La réalité d’un pays qui est très en retard sur l’égalité hommes-femmes (salaires, conditions de vie), où le patriotisme aigu peut facilement dériver (mentions comme la «supériorité de la culture coréenne» aperçues dans des journaux nationaux comme le Chosun Ilbo et inacceptables dans une démocratie). Une réalité somme toute un peu choquante pour un pays qui se veut «leader mondial de la culture» ; et où l’alcool reste une excuse pour réduire une peine de prison ; un pays qui affiche un taux record de suicides par nombre d’habitants depuis quelques années seulement, car il ne communiquait pas les chiffres auparavant... Une réalité que les Coréens eux-mêmes ne connaissent que très peu d’ailleurs !

Et nous pouvons du coup douter que le reste du monde continue à danser le Gangnam style ou un autre style venu de la Péninsule. Si l’on reste simplement concentré sur le monde de la culture, et que l’on évite donc les autres futurs écueils locaux, tels le marché de l’immobilier ou l’industrie du «Green», quelles sont les actions entreprises par le KCTO (Korea Culture & Tourism Office), par la Ville de Séoul et d’autres institutions pour continuer à porter haut le flambeau de la Corée ?

La distance entre la communication (exceptionnelle) de la Corée et la réalité est en train de se matérialiser ; le système adopté jusqu’à présent, très confucéen, où le discours (la théorie) a plus de valeur que la réalité, ne peut plus durer dans un contexte international. Et pour progresser, l’autocritique deviendra peut-être nécessaire… Le choix de l’internationalisation signifie autocritique, ce qui remet en cause le degré de préparation de la Corée à une époque de «post-Grandeur» : les temps modernes. Si le discours ne suffit plus, qu’y aura-t-il ?

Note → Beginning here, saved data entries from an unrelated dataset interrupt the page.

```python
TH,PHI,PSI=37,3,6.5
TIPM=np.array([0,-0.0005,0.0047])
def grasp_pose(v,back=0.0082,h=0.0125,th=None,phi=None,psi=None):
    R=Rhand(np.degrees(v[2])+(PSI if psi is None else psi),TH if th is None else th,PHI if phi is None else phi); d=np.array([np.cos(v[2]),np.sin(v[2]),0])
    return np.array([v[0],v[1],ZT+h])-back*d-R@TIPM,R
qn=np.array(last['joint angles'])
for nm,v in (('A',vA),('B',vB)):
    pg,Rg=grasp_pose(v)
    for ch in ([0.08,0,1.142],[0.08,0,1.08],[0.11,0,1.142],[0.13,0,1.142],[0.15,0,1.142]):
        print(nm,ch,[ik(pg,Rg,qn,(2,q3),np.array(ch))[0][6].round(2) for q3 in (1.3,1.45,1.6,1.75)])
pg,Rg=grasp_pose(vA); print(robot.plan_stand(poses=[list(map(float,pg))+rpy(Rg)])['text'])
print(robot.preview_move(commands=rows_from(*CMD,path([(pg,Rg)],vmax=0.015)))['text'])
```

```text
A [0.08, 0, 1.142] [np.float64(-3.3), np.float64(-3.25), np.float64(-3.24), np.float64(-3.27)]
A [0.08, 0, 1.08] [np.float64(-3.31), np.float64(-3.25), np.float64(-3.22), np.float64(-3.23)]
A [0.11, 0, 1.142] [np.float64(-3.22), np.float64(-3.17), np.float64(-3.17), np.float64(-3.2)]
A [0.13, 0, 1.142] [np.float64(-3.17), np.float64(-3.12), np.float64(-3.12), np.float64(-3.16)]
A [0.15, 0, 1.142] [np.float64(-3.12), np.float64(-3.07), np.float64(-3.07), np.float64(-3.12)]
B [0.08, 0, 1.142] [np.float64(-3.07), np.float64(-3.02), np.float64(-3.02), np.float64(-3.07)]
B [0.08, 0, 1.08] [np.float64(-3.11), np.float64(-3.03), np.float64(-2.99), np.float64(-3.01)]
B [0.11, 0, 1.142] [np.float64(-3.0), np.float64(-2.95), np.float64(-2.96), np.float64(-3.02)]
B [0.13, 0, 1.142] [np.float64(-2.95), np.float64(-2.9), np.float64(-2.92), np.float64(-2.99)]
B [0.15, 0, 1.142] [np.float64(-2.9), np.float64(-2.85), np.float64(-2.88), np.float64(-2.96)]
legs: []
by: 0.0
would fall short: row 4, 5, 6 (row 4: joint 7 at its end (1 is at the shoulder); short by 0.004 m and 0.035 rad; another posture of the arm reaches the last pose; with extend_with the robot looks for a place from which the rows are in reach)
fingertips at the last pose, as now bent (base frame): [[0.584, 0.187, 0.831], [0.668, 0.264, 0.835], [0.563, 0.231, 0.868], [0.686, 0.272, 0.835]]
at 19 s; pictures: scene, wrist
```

La communication, cette promotion d’une image d'Epinal de la Corée, d’un pays calme, harmonieux où se ressourcer, cette identification de Séoul à l’âme de l’Asie (Soul of Asia), ne suffisent pas. Et dans l’audiovisuel, le romantisme quotidien effréné, véhiculé par les acteurs androgynes des «dramas» coréens, est très différent

Pour éviter une décadence douloureuse, il est essentiel que la Corée se concentre sur ses contenus, sur son identité, sans la nier ni la façonner, quitte à faire appel à des étrangers y résidant, qui auront par la force des choses une vision internationale. L’ouverture ne peut que passer par l’ouverture des esprits.